For centuries, she had lived alone, hunted alone, provided for herself in every way. She could do so again. Yes, she was hundreds of leagues from the isle she knew best. What did that matter? She was Tirribin, an Ancient. She needed no one.
She crept back to the Daerjen wharves and stole onto a ship, hiding herself in the hold among sleeping men and women, the foul smells of humans surrounding her. None saw her or heard her. Her own smell was masked by those of the sailors. Humans were so often oblivious of the world around them, foolishly secure.
She didn’t know where the ship would sail, and she didn’t care. Away from Hayncalde. Nothing else mattered to her. As long as they departed come the morning. She didn’t wish to be on these waters at night, in case the captain wasn’t wise enough to light torches on his deck. It would have been humiliating had Treszlish attacked the vessel with her aboard.

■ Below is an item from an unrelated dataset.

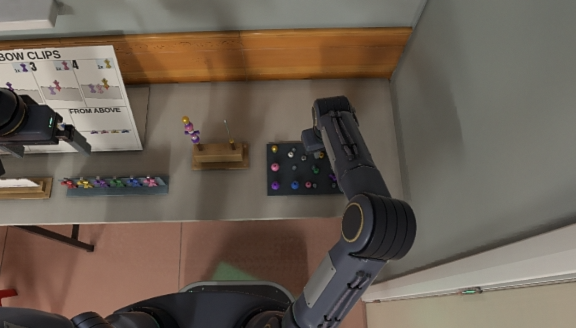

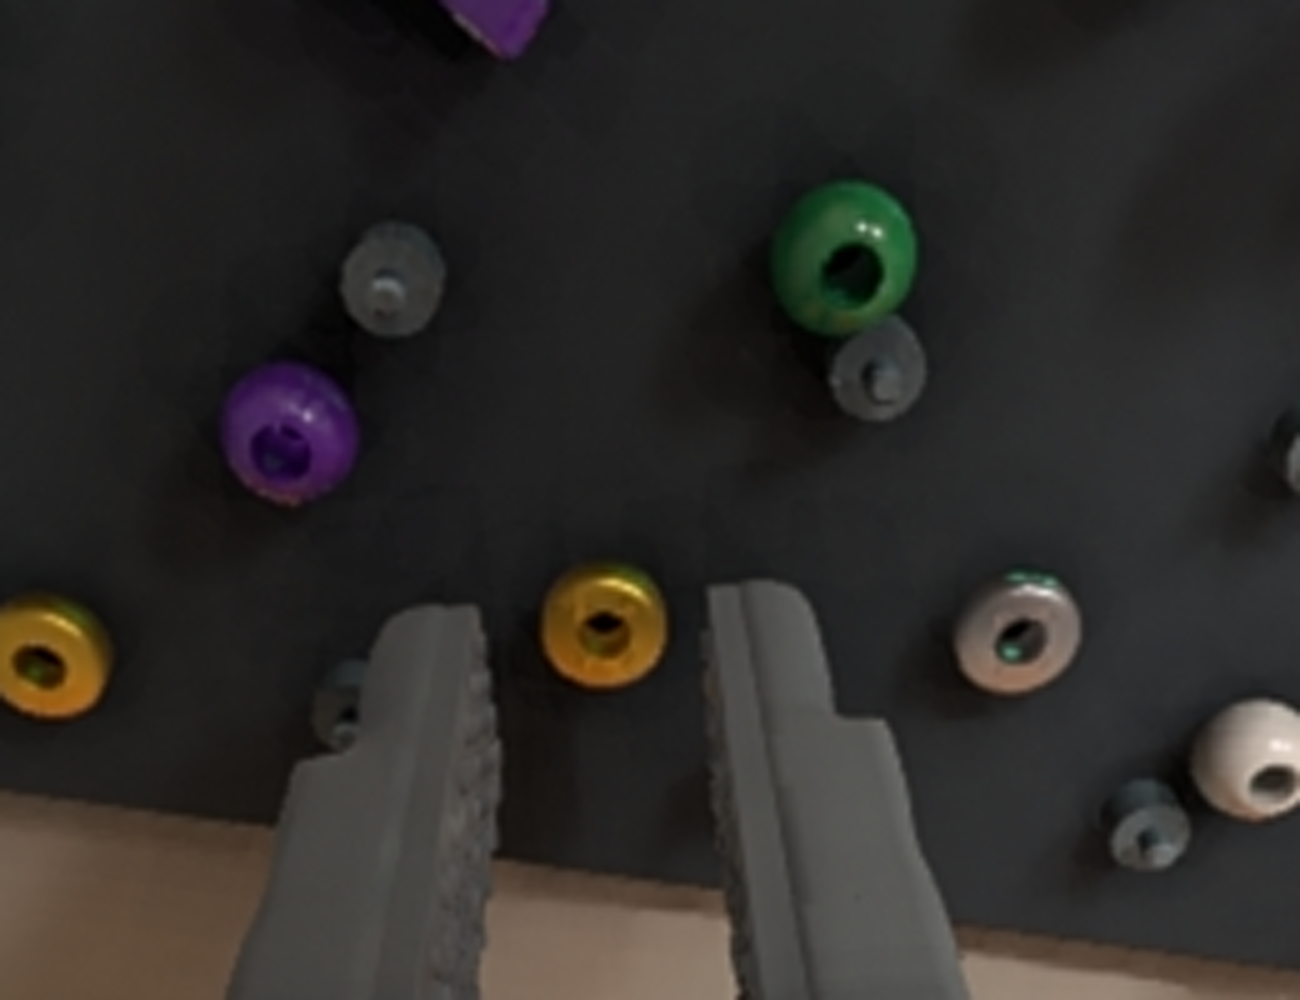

The crew stirred at dawn and soon bustled above, readying the ship for the sea. She remained below, hidden, hungry. She didn’t like the slip and roll of voyaging. She would have traded the warmth of the hold for the cold of Tresz’s mists if it meant she could end this disorienting up and down and experience again the joy of flying with the Shonla.
For all that day and two more, they sailed. Droë’s need for years consumed her. Time and again, she started to crawl from her hiding place, intending to feed on the nearest of the crew. On each occasion, fear of discovery stopped her. She could fight off the strongest humans. She might best three or five in a fight to the death. Against all of them, though, many armed with pistols and blades, she couldn’t hope to survive.
But neither could she live long without feeding. Her gut ached. She struggled to keep her thoughts clear, to maintain her restraint. It was worst at night, her natural hunting time. She slept poorly when she slept at all. The aroma of so many years insinuated itself into every thought, every dream, every breath. She feared she might go mad with desire.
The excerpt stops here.